Feeling like crap, I dragged myself into the bathroom at one point to find Tux (a rescue cat given to us for socialization who seems to be becoming a permanent fixture here) and Al (the orange skeleton who is allergic to his own teeth) there. Princess Henry (the Christmas present cat) followed me in. All three cats, still in that honeymoon glow of being happy to see me home, rubbed up against me, purred, and sought attention while I attended to my needs. This bathroom is a small bathroom, and it was crowded in there with all those happy cats. I called the Sober Husband as I washed my hands around Al and Henry. "Come here! Come here!"

He came slowly, probably dreading some invalid request.

"I'm having a crazy cat lady moment," I said. "I feel like a crazy cat lady."

The cats were swarming and purring. "I see what you mean," the Sober Husband said thoughtfully. "They seem like a lot in there."

Thankfully as I dragged myself back into the bedroom, the feeling dissipated. My bedroom is a very large and airy room, which could hold a lot more cats if need be.

Saturday, August 02, 2008

home again, home again


These urban, San Francisco-born children have driven ATVs (wearing safety helmets and being chauffeured by either their cousin Ashley or Aunt Robin), driven a tractor with their Uncle Dick, ridden horses with a neighbor of my cousin's(who didn't ask my permission before putting my children up onto the horses), gathered eggs, petted cows, raked blueberries, dug for new potatoes, and done no end of rural things. They are fully prepared to move to rural Maine at this point, and the Sober Husband (who loved lobsters and fresh blueberries) is feeling the charms of New England as well. "You don't know what it's like in the winter," I observed acerbically. "It's not this much fun in the winter."

We came home to a message that our cat, Rachel, had been reported as being a stray, and the Sober Husband retrieved her while the children and I were at our "Family Clay Day" sculpture class. The rescuer pointed out that Rachel had been at her house for a full week and we "didn't notice", and that Rachel was lacking a collar. The Sober Husband argued that we'd been gone for two weeks, our teenaged petsitters couldn't be expected to be on top of everything, and that she had a collar when we left. While he was having this discussion, Rachel wandered out of the self-styled rescuer's house and towards a neighbor's house. When the Sober Husband went to retrieve her, this neighbor protested, "That's MY cat!" Evidently while we were gone, Rachel acquired not one but two new homes. Clearly she doesn't need us at all (whereas all the other cats were hanging about the premises and appeared excited to see us again). The Sober Husband thanked this second person for feeding our cat. Incidentally one of these kindly braintrusts had taken Rachel to a vet out of concern that she was pregnant and had learned that no, she's long-neutered and just fat, and I note that maybe if all these people STOPPED FEEDING HER CANNED FOOD she'd reach a more reasonable weight for her petite stature.
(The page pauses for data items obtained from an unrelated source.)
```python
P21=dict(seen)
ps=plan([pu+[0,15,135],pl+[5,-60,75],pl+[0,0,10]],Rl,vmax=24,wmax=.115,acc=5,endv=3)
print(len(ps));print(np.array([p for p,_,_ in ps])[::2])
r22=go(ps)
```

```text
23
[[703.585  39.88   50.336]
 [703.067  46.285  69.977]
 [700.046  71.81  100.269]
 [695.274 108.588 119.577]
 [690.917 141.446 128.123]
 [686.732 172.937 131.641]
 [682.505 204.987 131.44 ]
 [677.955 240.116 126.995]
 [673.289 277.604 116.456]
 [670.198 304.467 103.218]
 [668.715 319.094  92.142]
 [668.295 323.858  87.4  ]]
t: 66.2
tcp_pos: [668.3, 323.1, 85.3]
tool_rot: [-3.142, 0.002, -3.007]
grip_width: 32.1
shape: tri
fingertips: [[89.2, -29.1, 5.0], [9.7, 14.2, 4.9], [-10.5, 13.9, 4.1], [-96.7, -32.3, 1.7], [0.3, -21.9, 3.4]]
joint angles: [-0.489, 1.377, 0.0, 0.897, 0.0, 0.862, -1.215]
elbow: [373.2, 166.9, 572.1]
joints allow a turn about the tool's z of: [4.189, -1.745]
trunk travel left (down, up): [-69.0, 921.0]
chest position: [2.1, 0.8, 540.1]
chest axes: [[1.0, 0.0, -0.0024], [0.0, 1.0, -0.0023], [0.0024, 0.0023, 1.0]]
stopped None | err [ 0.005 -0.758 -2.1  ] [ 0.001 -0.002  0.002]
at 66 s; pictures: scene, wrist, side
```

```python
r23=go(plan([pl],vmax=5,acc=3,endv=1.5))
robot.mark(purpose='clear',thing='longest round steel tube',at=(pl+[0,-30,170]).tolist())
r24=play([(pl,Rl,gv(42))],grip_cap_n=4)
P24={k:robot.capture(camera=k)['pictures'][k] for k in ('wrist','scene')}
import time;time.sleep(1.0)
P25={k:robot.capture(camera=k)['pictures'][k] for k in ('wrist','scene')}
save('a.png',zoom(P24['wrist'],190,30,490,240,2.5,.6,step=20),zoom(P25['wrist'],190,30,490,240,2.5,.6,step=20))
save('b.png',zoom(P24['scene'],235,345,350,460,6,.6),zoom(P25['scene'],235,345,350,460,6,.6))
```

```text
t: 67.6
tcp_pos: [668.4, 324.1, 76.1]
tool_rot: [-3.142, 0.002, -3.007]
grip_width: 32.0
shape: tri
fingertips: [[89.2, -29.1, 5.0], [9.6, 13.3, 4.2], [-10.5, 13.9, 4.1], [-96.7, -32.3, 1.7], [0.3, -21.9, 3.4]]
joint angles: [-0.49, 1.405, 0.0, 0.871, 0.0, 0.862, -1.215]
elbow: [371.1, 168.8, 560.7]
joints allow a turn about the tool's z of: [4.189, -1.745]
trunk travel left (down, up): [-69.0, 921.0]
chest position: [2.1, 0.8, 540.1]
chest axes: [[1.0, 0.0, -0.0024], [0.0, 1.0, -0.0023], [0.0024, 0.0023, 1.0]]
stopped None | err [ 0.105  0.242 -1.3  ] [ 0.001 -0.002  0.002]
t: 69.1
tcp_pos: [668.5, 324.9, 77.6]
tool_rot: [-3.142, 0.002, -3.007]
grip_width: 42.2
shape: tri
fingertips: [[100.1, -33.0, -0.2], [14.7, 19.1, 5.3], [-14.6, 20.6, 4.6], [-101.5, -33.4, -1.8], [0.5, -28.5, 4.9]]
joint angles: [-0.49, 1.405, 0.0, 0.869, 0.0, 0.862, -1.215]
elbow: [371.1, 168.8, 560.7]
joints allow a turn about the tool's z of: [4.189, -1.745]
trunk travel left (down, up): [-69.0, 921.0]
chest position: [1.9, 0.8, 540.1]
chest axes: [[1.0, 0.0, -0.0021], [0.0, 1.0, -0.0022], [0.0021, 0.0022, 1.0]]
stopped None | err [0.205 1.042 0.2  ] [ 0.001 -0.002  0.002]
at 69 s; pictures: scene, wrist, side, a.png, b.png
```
Now returned to her home, Rachel is reclining on the floor, bloated, and refusing to eat any dry kibble, screeching emphatically whenever anyone walks towards the canned food. (Rachel is a middle-aged cat we got off of Craigslist five years ago who was homeless at one point and who has clearly mastered the art of scoring canned cat food).

We've already picked up four foster kittens, as one of the other fosterers has a wife in the hospital and some kind of crisis at work and was accordingly thrilled to drive over and drop off his four charges. "They have trouble using the litterbox" was his parting shot.

Broke, tired, a wee bit on the cranky side, but rich in cats: we're home.

for a bad mommy

"You are a good mommy for a bad mommy," said five year-old Lucy approvingly.